El secreto de la entrega a la Torá: Uno no se convierte en Rashbí a base de segulot y bailes

Clase n.º 104 | *Mañana del miércoles, Parashat Shoftim, 2º día de Rosh Jodesh Elul 5757 *Mañana del lunes, Parashat Ekev, 18 de Menajem Av 5757
El Rav Eliezer Berland shlita en una clase penetrante sobre el peligro de conformarse con la exterioridad, las segulot y los bailes sin un verdadero esfuerzo en la Torá. El único camino para ameritar la luz verdadera es a través de la entrega absoluta (mesirut nefesh) y la inmersión en el estudio de la Guemará, exactamente como lo hizo Rabí Shimón bar Yojai en la cueva.
Necesitamos sostener a la generación hasta que venga el Mashíaj, pero por otro lado, vemos que las personas viven en una ilusión. Buscan una vida fácil, "solo pasteles y más pasteles". No es por el bien de la generación ni por el bien de las personas darles la ilusión de que se puede vivir solo de una vida fácil y dulce. Una persona debe estudiar Guemará con entrega absoluta, estando dispuesta incluso a comer hierba para ameritar la Torá.
Un Kolel de fosos: La entrega absoluta de Rashbí
A veces, una persona necesita atarse con esposas a la silla y a la mesa, porque después de un cuarto de hora de estudio le resulta difícil concentrarse y empieza a divagar. En lugar de establecer otro Kolel normal, tal vez deberíamos hacer un "Kolel de fosos", donde se estudie con absoluta entrega.
"Una persona debe estar dispuesta a entrar en un foso como Rabí Shimón bar Yojai... Rashbí se metió en la arena, cubrió su cuerpo y se afligió así durante mucho tiempo hasta que el profeta Eliahu se le reveló. No podía moverse, no tenía adónde moverse".
¿Cómo Rashbí se convirtió en Rashbí? Estaba cubierto de arena, y solo salía para recitar el Shemá e inmediatamente volvía a entrar al foso. Así permaneció sentado veinticuatro horas al día, hasta que cuando salió del foso ya no le quedaba carne, la arena había consumido todo su cuerpo. Rashbí no se convirtió en Rashbí comiendo pasteles o saltando sobre las mesas.
Las segulot no reemplazarán el esfuerzo en la Torá
Las personas dicen "Zóhar", "Rashbí", viajan a Merón en Lag BaÓmer. Pero, ¿qué tienes tú que ver con Lag BaÓmer? ¿Qué tienes tú que ver con Rashbí? Solo buscan segulot.
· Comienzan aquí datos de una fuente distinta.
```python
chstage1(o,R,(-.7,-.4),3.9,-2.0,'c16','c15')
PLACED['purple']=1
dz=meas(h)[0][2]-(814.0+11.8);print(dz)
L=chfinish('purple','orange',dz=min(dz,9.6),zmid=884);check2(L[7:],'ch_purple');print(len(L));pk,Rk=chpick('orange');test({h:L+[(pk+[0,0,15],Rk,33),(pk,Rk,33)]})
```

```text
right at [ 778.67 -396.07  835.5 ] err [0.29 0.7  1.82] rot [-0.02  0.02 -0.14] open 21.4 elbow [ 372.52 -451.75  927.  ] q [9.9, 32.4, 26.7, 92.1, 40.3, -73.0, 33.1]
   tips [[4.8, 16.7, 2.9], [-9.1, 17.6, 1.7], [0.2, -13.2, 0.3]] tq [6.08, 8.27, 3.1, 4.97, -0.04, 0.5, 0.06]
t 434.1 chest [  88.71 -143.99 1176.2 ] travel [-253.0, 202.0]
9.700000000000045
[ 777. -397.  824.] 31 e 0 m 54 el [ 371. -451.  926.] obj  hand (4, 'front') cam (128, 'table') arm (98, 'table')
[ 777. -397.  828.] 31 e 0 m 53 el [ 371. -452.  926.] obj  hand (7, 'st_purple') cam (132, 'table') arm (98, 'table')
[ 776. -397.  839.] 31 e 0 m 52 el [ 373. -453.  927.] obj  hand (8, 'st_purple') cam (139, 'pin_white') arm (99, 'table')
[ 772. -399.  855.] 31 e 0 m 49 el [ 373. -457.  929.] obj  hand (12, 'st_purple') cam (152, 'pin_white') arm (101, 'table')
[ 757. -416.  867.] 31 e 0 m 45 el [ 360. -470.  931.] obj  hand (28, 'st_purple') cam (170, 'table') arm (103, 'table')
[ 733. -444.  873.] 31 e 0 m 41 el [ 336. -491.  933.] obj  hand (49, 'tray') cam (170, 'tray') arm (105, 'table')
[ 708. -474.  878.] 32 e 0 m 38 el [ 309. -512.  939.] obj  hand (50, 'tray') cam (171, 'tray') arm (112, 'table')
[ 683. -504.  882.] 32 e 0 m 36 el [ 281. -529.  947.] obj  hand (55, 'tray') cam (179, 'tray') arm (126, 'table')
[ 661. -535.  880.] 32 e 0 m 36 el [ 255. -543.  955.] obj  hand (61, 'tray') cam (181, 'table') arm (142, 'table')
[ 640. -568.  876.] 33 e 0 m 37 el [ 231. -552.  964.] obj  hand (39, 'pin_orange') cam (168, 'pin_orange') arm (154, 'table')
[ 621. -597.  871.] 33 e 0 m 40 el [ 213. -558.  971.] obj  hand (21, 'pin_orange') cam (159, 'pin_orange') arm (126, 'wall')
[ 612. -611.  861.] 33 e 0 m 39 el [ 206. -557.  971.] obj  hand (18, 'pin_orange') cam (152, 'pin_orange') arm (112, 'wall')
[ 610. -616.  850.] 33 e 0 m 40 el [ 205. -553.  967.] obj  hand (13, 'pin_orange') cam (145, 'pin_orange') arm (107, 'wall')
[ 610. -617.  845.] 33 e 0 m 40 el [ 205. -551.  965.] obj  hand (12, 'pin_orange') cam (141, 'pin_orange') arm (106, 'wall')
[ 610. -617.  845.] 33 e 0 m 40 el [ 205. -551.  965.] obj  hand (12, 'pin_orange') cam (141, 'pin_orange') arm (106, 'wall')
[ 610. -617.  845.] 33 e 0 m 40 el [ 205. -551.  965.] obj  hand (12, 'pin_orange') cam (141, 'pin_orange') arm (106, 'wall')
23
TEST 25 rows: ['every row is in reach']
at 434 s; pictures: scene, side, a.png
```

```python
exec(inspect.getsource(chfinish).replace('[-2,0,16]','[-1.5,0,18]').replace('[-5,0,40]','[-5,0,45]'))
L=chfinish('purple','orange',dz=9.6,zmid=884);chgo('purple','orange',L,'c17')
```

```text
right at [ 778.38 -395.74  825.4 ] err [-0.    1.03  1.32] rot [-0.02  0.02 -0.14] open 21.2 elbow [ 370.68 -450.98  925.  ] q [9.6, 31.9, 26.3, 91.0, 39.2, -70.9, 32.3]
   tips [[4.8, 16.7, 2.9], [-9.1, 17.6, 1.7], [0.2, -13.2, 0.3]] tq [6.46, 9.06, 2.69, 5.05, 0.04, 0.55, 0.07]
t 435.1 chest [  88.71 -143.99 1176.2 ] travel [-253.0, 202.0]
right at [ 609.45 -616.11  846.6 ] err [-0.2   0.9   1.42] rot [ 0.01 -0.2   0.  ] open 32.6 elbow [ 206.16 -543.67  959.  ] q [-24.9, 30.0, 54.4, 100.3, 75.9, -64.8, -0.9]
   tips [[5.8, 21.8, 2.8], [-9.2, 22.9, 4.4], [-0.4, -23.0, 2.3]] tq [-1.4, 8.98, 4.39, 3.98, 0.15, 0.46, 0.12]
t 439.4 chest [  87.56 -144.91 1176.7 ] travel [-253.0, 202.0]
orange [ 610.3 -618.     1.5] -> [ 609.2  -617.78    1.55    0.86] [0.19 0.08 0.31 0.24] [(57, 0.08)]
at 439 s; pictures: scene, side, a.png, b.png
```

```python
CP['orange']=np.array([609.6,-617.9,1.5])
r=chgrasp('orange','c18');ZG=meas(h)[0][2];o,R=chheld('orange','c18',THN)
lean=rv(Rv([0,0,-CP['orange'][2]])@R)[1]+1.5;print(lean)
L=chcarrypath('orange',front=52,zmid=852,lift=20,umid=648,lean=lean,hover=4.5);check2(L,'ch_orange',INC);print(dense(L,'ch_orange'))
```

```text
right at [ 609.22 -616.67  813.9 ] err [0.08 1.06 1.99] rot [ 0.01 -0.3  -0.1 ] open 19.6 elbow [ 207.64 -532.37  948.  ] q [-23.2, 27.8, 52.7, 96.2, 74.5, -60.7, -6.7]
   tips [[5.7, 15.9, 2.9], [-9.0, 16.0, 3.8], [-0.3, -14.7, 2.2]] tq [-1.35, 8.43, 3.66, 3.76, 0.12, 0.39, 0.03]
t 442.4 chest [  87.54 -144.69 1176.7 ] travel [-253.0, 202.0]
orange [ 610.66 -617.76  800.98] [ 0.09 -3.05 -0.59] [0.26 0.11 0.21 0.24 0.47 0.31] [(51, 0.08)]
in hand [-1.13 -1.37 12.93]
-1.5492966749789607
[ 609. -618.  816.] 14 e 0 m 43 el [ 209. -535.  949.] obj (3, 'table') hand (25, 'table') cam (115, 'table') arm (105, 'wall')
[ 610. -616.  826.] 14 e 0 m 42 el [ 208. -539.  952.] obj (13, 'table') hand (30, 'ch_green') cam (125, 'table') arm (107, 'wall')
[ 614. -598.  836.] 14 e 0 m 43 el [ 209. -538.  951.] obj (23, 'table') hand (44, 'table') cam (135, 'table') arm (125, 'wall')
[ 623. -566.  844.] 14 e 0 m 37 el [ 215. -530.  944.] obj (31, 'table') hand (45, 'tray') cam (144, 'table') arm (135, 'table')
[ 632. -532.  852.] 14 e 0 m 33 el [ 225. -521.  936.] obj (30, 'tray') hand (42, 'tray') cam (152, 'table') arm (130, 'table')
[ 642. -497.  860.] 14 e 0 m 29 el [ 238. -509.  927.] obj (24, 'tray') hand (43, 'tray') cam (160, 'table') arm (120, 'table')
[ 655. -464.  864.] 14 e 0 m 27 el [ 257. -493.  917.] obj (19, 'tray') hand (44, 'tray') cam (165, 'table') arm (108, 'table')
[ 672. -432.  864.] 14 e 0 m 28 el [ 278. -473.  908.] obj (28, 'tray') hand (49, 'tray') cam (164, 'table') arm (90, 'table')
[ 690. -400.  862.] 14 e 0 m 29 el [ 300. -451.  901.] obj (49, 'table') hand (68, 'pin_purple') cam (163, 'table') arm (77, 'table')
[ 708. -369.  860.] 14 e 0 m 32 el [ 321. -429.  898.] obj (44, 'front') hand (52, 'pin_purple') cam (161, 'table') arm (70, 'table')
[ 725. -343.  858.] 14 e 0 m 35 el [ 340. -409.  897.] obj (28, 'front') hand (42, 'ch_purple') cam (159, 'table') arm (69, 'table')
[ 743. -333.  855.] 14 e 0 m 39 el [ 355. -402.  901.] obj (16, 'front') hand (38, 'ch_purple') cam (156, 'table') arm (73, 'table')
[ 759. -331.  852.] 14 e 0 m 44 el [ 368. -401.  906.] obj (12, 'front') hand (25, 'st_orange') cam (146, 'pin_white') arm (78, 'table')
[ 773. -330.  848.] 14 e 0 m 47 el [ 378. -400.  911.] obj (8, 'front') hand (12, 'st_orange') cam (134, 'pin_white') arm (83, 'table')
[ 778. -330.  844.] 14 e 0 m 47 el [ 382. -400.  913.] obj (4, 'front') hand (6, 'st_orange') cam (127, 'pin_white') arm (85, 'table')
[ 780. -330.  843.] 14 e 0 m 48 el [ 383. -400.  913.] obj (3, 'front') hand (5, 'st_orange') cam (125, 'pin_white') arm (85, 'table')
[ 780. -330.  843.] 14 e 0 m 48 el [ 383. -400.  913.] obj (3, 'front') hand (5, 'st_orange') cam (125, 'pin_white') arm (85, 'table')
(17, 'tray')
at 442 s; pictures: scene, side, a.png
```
Todo el día segulot, viajan a Uman por segulot, confían en la promesa de que los sacarán del Guehinom por las peyot. ¡Pero la pregunta es si habrá a quién sacar! Tal vez las peyot queden, pero la persona misma no quedará, no quedará nada de ella.
Una persona que no tiene Guemará, no tiene forma. Solo baila y baila. Puede ser que en algún lugar eso se considere algo, pero de los saltos por sí solos no saldrá nada. Los saltos y los bailes son buenos cuando una persona ya ha estudiado ocho horas seguidas, entonces ahora baila media hora. Pero si no ha estudiado en absoluto y no ha abierto un libro, su baile es simplemente como un "barril de agua saltando". Toma un barril de agua, conéctale una batería y el agua saltará. Eso no demuestra interioridad.
¿Cuándo adquieren significado los bailes?
Todo depende de la medida de la verdad. Una persona debe saber quién es y cuál es su verdadero nivel. Debe reconocer la verdad de que es el peor de todos, y no ser el "Contralor del Estado" que critica a todos a su alrededor. Este es un lugar donde simplemente intentamos estudiar la Torá.
Saltar sobre las mesas es bueno solo después de estudiar ocho horas, y entonces las letras de la Torá saltan en su interior. Las letras son palacios (heijalot), son notas musicales. Cuando una persona ha estudiado ocho horas de Guemará lishmá (por su propio mérito), tiene que saltar de tanto que la Torá arde en él. Y si no salta, es señal de que no estudió de verdad.
Cuando una persona vive en la verdad, sabe lo que realmente es. Entiende que para ameritar la Torá no se puede depender de resortes externos. Una persona que vive veinte años con "resortes" externos, un día esos resortes dejarán de funcionar. Solo a través del esfuerzo en la Torá, en el aspecto de la revelación en el Monte Sinaí y los Diez Mandamientos, cesa la impureza de la serpiente y la persona amerita la luz verdadera.